Surrealpolitic for surreal times.: Everything Oil Is New Again.

8.30.2006

Everything Oil Is New Again.

In a speech August 30th at Purdue University, Senate Foreign Relations Committee Chairman Richard Lugar said that Russia, Iran and Venezuela's adversarial "regimes" (quotes mine) threaten U.S. energy supplies and that these three countries' use of these supplies as leverage against their neighbors increases the chance of future conflict over diminishing supplies. Thank God we're not any of their neighbors or we too might be drawn into conflict.

It comes as no surprise that nations go to war over diminishing resources since it has been the cause of every major conflict ever. What should come as a surprise is that our nation has all the resources it needs to completely kick dependancy on foriegn oil and we still can't. Politicians will tell you it's a complicated geo-political situation and that it simply can't happen overnight and they are right. It can't happen overnight. It should have happened in 1973 when we all knew this was going to be a problem.

When Richard Nixon was still in office (our oil problems began before Carter although many Reagan campaign managers would have you think differently) the energy 'crisis' truly began in this country and coincidentally when many Americans first learned their oil actually came from somewhere else. At that point, when America first realized that we were no longer in control of our most important resource, did we do the smart thing? No. We did not. In fact, according to the Institute for the Analysis of Global Security, our dependence on foreign oil nearly doubled since that year. In 1972 the U.S. imported 28 percent of its oil versus the 55 percent it does today and projections show that 25 years from now, we're looking at 70 percent. And guess where that oil is coming from? Not Canada, my friends.

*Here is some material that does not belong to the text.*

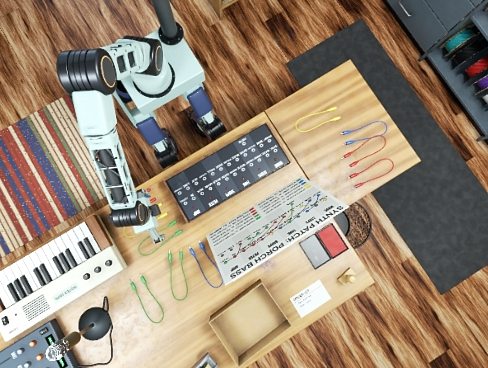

"So maybe this Iraq war was a good thing, Mr. Surrealpolitic. If we set up a puppet regime in one of the richest oil producing states in the Middle East, our problems are solved! It's like a pipeline right to our own gas stations that will never ever end." You might say this and, on paper, it would probably look good. So how is it working for you now? Not so good I'm thinking. We must realize by now that not only has our mishandling of this war emboldened our enemies in the region, but it has now elevated Iran to the dominant political force in the Middle East and if you think they're not going to pull the strings in Iraq once we leave, please take a look at a map. And if Iran is going to influence the Middle East, you can bet they're going to have something to say about the price of oil and who gets it.

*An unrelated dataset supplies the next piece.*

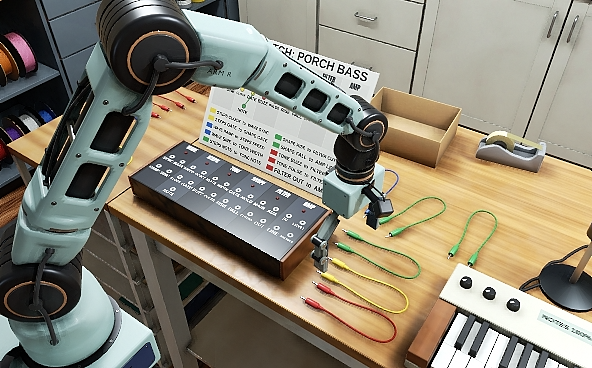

What we should do is look at Brazil who has, since the 1973 oil crisis, weened themselves off foreign sources of oil by about 40 percent. 20 percent of that comes from ethanol, a product we can easily make in this country. So why don't we? Well, I believe Vice President Cheney (who held an 'energy policy' meeting in which the biggest American oil companies were invited to attend but not the press) said it best for this Administration: "Conservation is a personal virtue." Meaning that if you want to conserve, go ahead my friend while I guzzle this bottle of WD-40 for lunch. Besides, why should we conserve when we have the greatest military on Earth to get whatever resources we need whenever we need it? That plan seems to be working well enough.

Not to be glib, the world oil production is projected to increase by about 65 percent in the next 30 years; three quarters of that from OPEC countries. Here's another fun fact from the International Energy Agency I'll bet you didn't want to know: "Since most OPEC reserves are located in the Middle East, by 2030, Middle Eastern producers will supply 50 percent of U.S. oil imports, 50 percent of Europe's, 80 percent of China's and 90 percent of Japan's." So, Senator Lugar, I suggest you who drive a Prius (he does, actually) should maybe talk to your friends up there in Washington and see what you can do about a different energy policy. After all, we only have so many troops.